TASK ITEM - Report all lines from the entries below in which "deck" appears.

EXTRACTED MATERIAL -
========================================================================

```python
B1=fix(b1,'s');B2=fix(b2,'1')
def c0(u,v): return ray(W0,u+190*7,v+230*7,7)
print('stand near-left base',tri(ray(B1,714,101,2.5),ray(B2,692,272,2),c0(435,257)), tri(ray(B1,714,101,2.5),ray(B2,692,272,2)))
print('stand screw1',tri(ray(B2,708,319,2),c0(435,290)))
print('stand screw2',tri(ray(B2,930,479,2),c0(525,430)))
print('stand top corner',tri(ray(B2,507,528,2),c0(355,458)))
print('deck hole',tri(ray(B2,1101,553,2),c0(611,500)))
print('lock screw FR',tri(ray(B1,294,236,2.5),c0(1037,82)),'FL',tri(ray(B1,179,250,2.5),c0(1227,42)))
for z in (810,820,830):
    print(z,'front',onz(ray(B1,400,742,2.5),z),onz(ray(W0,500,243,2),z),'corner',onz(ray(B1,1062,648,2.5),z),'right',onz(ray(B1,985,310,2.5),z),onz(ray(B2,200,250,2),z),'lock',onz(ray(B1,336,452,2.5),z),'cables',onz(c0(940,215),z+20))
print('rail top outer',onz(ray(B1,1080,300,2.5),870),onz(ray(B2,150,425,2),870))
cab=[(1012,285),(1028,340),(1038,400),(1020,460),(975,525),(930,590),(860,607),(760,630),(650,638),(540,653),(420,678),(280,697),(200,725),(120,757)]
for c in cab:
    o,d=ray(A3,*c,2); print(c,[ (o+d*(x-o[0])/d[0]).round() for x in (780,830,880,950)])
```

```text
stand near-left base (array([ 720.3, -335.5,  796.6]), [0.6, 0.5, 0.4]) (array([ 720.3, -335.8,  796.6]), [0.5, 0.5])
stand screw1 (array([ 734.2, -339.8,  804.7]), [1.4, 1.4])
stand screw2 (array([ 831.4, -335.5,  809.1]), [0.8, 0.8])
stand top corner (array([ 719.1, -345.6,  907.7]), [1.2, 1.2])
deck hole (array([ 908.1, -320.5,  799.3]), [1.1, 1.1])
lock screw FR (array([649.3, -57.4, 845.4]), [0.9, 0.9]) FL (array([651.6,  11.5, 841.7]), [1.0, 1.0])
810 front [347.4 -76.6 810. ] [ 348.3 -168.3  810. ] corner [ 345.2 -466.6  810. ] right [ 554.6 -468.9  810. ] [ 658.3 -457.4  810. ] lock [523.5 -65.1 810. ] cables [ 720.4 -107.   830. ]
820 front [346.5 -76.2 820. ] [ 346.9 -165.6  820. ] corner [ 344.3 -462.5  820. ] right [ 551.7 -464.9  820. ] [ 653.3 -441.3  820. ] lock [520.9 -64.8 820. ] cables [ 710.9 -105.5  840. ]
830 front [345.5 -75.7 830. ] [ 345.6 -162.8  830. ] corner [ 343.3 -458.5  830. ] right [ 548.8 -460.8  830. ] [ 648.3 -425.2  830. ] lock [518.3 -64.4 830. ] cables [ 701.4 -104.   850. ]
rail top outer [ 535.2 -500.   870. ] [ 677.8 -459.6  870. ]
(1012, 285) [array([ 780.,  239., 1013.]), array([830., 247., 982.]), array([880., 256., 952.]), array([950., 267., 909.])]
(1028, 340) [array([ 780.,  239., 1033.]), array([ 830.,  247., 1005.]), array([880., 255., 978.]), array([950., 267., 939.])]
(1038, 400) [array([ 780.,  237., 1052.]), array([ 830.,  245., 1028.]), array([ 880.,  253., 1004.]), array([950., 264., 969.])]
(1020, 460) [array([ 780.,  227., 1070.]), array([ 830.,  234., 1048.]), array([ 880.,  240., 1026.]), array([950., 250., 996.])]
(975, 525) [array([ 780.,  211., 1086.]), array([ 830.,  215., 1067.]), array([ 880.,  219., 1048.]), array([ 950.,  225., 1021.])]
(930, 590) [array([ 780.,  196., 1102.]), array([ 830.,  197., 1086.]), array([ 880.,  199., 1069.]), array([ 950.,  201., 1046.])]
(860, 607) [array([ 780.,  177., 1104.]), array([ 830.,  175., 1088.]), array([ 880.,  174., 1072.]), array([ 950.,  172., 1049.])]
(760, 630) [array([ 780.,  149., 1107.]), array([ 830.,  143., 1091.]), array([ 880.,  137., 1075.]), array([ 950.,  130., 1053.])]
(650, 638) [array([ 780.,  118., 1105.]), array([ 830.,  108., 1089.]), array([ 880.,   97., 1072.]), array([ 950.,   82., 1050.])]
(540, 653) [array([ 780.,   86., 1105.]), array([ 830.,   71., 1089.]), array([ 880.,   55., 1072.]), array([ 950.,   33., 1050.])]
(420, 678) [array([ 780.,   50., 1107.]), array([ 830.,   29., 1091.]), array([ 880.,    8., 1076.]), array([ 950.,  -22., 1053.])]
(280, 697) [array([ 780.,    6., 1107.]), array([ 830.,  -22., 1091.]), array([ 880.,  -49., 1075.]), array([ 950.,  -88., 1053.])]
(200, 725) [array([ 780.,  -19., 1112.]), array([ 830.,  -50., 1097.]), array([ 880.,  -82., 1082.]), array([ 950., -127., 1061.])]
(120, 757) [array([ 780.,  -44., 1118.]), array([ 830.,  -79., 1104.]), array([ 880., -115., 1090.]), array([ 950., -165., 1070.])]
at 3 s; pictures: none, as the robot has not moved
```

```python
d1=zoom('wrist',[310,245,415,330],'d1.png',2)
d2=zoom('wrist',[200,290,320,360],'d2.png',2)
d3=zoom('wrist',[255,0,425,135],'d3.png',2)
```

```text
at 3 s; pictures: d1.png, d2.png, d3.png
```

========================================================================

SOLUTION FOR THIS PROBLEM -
print('deck hole',tri(ray(B2,1101,553,2),c0(611,500)))
deck hole (array([ 908.1, -320.5,  799.3]), [1.1, 1.1])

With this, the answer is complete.